New insights into plant cell walls by vibrational microspectroscopy

Vibrational spectroscopy provides non-destructively the molecular fingerprint of plant cells in the native state. In combination with microscopy, the chemical composition can be followed in context with the microstructure, and due to the non-destructive application, in-situ studies of changes during, e.g., degradation or mechanical load are possible. The two complementary vibrational microspectroscopic approaches, Fourier-Transform Infrared (FT-IR) Microspectroscopy and Confocal Raman spectroscopy, are based on different physical principles and the resulting different drawbacks and advantages in plant applications are reviewed.

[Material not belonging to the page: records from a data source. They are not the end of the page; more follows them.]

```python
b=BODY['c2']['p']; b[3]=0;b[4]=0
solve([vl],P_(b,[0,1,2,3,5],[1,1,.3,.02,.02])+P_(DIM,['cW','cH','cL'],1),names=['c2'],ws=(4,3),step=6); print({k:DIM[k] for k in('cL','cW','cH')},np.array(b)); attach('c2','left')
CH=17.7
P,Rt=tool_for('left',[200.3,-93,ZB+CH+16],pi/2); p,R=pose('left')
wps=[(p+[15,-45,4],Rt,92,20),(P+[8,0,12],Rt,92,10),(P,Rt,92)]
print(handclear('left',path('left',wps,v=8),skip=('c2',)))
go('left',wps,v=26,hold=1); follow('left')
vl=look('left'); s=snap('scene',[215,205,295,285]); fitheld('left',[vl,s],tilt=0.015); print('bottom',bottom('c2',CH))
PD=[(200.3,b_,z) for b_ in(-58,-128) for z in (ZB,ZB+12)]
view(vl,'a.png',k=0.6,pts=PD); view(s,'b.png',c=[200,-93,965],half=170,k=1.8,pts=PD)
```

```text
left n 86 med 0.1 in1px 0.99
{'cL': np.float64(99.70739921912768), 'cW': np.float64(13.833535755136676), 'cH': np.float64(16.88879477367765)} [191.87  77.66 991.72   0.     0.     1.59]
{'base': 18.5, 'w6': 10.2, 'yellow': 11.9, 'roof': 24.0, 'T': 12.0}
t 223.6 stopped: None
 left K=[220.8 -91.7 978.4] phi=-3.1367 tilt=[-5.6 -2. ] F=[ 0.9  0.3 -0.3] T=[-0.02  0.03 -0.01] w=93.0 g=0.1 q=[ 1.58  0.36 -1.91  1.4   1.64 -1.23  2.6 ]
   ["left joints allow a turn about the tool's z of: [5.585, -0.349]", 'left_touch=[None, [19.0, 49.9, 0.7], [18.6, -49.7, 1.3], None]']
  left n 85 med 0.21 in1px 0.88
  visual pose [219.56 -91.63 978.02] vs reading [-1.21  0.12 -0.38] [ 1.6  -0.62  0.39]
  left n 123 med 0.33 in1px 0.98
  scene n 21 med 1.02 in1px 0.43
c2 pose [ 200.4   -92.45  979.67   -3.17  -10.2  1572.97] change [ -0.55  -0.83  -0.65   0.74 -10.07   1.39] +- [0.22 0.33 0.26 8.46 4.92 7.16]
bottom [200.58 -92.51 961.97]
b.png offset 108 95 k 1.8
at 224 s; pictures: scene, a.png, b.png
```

Examples for FT-IR and Raman microscopy applications on plant cell walls, including imaging as well as in-situ studies, are shown to have high potential to get a deeper understanding of structure–function relationships as well as biological processes and technical treatments. Both probe numerous different molecular vibrations of all components at once and thus result in spectra with many overlapping bands, a challenge for assignment and interpretation. With the help of multivariate unmixing methods (e.g., vertex components analysis), the most pure components can be revealed and their distribution mapped, even tiny layers and structures (250 nm). Instrumental as well as data analysis progresses make both microspectroscopic methods more and more promising tools in plant cell wall research.